En Provence-Alpes-Côte d’Azur (PACA), le marché reste sous tension mais amorce un léger repli. Les prix reculent globalement de –1 % à –3 % sur un an, avec des ajustements plus visibles sur les marchés les plus chers. Nice enregistre ainsi une correction modérée (environ –0,7 % récemment), tandis que Marseille conserve un certain dynamisme, portée par une demande soutenue et des prix encore attractifs à l’échelle nationale.
En Auvergne-Rhône-Alpes (AURA), la situation est intermédiaire. Après plusieurs années de hausse, Lyon a connu une correction sensible (–5 % à –8 % sur deux ans), mais les prix tendent désormais à se stabiliser. Dans les villes moyennes de la région, la tendance est plus favorable, certaines enregistrant même de légères hausses, portées par les effets de report.

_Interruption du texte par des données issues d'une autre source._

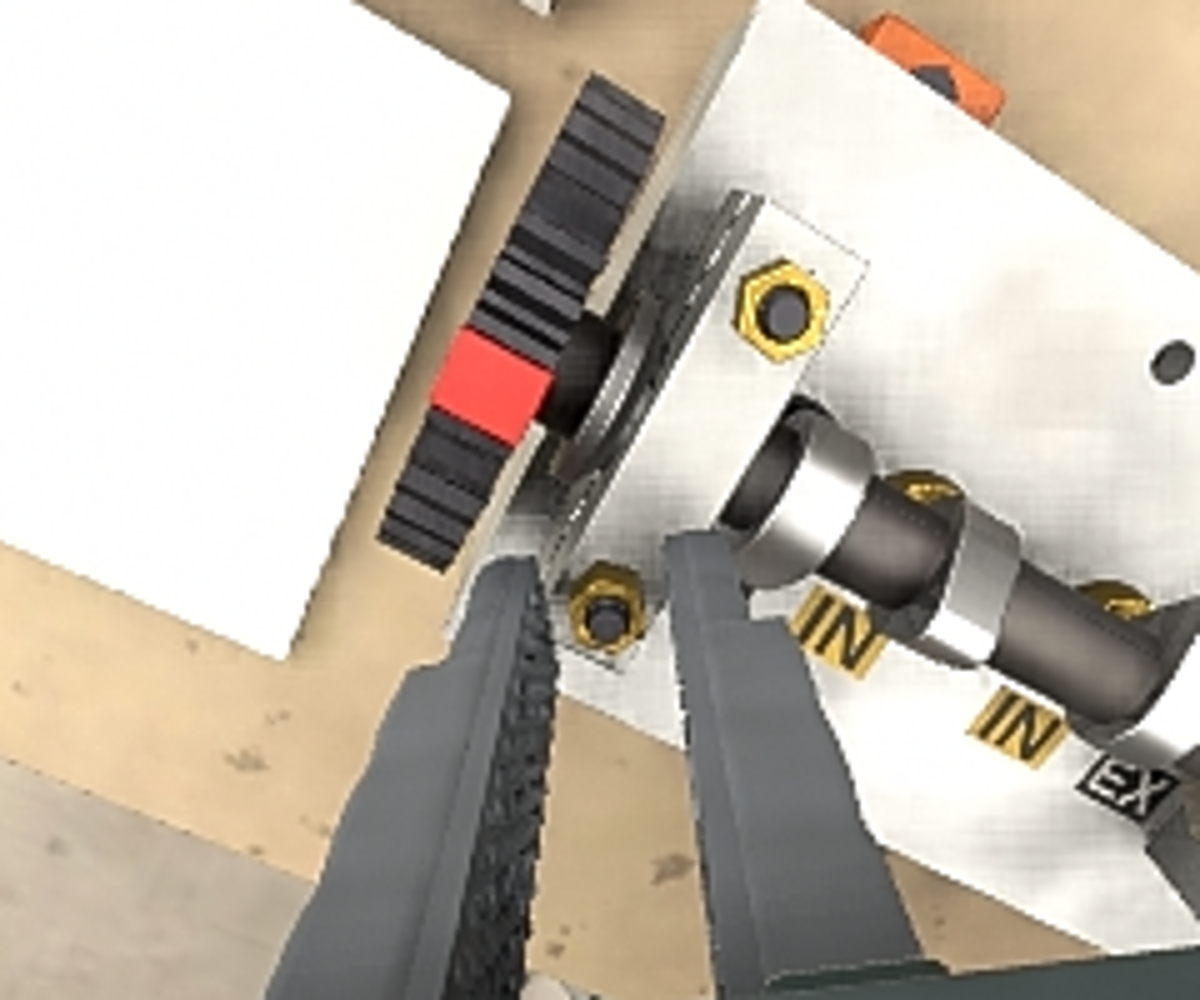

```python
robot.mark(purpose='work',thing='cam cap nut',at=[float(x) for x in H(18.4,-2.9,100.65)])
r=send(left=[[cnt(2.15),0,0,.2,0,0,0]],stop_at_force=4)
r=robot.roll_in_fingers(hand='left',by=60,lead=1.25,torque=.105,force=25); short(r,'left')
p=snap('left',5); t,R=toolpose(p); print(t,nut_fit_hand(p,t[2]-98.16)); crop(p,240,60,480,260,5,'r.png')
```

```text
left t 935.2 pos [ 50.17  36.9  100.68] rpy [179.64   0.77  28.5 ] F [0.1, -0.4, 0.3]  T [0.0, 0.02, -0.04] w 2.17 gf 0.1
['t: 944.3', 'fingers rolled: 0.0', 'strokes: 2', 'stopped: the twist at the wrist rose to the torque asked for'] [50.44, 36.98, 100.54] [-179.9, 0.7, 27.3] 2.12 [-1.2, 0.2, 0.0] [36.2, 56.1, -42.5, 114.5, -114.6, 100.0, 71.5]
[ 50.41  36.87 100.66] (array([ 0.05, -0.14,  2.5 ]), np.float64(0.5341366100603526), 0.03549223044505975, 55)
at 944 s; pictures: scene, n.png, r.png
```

En Corse, enfin, le marché demeure atypique. Après une forte progression post-Covid, liée à l’attractivité résidentielle et touristique, les prix se stabilisent à des niveaux élevés. Sur un an, l’évolution oscille entre 0 % et +2 %, avec des tensions persistantes dans les deux grandes agglomérations. Malgré tout, les délais de revente s’allongent en particulier pour les résidences secondaires. Le niveau de prix et le poids des impôts (taxe d’habitation) auxquels s’ajoutent le coût des transports expliquent la moindre appétence des continentaux pour les résidences secondaires. La demande de prêts immobiliers serait en forte baisse depuis le début de l’année.